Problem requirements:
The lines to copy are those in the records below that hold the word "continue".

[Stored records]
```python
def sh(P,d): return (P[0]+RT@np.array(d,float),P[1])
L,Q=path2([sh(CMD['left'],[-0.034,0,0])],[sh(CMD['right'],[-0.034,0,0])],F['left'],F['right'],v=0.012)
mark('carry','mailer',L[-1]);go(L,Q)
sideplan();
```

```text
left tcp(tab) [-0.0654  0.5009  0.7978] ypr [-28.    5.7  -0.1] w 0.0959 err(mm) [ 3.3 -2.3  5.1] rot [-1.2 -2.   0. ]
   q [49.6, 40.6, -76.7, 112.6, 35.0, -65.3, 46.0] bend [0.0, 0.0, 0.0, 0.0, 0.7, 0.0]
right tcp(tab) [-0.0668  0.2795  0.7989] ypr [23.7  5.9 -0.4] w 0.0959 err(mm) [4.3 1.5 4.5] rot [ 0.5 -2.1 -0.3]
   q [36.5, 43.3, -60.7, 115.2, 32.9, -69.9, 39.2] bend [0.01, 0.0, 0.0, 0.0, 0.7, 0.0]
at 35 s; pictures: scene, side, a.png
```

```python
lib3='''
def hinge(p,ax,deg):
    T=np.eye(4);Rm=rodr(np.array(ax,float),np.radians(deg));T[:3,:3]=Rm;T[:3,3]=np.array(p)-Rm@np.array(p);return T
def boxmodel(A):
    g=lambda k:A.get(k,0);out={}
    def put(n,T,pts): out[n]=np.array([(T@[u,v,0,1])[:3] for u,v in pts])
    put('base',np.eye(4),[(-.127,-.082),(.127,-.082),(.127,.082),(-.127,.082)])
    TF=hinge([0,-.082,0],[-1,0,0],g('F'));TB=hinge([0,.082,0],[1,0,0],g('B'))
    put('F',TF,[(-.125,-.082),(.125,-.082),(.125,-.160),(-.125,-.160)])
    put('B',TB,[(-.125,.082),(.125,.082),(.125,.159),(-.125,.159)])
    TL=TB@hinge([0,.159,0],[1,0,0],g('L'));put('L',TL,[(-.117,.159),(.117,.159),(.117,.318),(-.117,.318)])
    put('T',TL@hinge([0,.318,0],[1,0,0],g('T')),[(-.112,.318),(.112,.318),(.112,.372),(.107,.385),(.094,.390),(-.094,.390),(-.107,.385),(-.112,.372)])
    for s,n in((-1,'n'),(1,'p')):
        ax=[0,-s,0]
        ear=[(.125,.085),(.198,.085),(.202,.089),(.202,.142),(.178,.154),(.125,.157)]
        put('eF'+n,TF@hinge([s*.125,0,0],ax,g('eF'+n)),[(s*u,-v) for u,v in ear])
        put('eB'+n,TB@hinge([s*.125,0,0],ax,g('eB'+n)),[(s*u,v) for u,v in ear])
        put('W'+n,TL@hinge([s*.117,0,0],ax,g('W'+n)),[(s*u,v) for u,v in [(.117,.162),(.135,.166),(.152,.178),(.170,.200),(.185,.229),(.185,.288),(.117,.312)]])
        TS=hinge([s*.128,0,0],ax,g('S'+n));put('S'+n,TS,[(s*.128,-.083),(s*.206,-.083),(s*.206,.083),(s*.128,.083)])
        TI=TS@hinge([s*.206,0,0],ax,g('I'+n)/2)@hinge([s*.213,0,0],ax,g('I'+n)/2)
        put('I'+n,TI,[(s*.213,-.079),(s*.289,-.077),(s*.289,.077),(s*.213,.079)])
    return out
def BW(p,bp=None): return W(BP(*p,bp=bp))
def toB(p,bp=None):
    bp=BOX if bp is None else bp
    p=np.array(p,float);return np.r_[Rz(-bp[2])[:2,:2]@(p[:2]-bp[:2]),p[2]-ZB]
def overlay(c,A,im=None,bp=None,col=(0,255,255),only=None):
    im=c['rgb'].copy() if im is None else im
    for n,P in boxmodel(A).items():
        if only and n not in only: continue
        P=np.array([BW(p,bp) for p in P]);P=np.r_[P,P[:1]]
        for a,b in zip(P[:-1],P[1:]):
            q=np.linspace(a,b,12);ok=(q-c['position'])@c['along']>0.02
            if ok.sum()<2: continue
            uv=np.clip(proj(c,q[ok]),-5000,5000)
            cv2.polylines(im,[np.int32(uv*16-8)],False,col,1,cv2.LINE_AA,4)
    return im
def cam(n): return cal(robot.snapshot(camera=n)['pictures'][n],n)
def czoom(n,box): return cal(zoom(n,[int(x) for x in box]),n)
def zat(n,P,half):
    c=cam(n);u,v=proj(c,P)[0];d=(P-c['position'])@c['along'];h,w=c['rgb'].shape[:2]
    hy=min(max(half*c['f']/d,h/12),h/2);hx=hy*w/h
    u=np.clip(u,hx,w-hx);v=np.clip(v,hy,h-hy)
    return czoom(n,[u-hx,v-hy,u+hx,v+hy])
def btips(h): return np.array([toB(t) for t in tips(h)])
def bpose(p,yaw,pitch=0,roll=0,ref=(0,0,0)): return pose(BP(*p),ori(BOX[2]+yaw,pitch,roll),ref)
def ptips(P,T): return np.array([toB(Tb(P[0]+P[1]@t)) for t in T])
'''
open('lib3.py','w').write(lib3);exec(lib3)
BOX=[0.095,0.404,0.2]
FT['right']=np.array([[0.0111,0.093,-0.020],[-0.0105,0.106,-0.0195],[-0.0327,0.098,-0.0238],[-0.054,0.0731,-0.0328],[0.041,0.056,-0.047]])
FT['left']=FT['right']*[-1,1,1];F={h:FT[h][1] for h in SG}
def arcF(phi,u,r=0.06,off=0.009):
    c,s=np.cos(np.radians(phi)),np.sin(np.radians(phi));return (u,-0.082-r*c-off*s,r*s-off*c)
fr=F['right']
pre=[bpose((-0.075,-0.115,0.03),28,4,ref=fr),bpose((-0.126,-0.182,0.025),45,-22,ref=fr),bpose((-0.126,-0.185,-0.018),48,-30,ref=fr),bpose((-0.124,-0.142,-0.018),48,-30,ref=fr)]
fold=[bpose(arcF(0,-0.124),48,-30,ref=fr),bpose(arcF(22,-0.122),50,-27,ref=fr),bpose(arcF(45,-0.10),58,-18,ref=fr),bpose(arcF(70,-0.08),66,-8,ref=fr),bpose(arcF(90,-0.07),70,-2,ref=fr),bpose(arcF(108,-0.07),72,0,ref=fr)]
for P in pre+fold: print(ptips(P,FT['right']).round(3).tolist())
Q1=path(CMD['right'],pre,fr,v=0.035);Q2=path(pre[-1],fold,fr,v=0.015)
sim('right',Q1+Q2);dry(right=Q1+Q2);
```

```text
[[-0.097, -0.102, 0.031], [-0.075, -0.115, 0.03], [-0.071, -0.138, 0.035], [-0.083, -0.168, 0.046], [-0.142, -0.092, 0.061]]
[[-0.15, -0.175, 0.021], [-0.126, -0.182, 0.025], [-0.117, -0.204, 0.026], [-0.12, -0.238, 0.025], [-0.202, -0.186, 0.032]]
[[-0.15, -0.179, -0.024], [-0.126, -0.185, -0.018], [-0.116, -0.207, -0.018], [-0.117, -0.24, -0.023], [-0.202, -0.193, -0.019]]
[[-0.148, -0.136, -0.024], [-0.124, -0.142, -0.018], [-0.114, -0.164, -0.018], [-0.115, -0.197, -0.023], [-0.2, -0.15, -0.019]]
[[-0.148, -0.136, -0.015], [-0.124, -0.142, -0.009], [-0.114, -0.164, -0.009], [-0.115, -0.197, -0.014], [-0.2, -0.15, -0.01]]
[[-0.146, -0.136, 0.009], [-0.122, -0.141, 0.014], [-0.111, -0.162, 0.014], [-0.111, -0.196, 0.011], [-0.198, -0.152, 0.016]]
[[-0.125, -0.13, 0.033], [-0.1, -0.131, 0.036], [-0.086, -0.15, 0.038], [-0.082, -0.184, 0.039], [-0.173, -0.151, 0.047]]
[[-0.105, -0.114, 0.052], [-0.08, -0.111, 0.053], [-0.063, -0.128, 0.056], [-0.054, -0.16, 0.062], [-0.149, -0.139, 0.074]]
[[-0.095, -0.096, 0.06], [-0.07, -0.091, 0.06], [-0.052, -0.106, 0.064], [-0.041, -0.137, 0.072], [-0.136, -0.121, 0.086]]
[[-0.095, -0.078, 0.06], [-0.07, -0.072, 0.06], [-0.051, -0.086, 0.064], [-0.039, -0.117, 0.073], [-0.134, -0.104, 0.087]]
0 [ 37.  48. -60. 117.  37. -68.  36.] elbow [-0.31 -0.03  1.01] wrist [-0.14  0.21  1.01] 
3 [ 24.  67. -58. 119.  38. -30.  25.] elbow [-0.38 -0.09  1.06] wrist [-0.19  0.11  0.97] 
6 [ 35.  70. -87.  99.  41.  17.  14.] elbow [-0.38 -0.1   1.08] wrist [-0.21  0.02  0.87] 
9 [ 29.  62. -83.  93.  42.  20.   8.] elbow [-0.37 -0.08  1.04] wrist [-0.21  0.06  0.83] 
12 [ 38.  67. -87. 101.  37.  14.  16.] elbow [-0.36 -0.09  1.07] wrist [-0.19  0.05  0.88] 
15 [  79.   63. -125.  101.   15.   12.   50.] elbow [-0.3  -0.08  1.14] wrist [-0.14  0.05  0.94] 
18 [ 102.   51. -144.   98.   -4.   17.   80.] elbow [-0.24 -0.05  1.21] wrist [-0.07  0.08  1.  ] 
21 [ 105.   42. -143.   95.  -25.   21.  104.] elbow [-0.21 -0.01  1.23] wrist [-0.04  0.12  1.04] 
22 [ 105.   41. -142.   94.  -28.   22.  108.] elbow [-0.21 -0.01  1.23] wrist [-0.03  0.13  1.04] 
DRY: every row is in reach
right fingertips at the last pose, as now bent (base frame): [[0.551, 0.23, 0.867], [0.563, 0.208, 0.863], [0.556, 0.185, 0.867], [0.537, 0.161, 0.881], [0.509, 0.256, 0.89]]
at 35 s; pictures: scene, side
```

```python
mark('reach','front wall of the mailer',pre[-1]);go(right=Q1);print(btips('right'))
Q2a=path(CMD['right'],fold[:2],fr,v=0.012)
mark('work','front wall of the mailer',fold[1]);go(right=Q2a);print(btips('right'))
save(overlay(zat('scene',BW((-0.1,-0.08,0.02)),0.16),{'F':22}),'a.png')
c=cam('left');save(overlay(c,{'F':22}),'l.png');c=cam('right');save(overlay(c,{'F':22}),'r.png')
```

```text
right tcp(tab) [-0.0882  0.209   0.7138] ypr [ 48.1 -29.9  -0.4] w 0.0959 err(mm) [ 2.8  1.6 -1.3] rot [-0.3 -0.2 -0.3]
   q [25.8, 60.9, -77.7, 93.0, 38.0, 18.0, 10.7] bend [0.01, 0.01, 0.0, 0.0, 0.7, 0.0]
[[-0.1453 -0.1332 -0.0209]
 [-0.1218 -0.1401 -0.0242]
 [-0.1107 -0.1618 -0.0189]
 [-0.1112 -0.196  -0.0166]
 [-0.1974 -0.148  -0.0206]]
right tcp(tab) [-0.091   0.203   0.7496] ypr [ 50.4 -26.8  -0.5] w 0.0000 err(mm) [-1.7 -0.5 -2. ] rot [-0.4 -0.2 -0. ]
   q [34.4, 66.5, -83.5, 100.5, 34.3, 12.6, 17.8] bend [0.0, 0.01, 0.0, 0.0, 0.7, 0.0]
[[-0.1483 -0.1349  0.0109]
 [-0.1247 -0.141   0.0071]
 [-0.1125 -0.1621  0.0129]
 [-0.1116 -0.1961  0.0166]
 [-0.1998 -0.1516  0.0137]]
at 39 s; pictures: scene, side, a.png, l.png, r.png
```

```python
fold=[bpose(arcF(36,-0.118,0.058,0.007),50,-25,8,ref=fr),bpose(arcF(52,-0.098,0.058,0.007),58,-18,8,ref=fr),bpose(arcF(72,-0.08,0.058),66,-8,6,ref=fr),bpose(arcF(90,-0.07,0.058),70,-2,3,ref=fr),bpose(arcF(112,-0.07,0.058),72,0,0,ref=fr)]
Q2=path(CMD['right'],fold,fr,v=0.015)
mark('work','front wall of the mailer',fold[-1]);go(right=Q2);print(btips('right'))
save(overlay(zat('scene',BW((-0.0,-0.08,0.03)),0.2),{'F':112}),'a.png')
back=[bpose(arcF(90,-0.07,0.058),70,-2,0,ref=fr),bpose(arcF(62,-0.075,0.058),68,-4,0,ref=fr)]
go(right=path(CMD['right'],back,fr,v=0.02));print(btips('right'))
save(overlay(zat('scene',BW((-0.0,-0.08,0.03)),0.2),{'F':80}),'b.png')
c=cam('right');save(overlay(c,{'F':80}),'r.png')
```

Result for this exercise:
        if only and n not in only: continue
            if ok.sum()<2: continue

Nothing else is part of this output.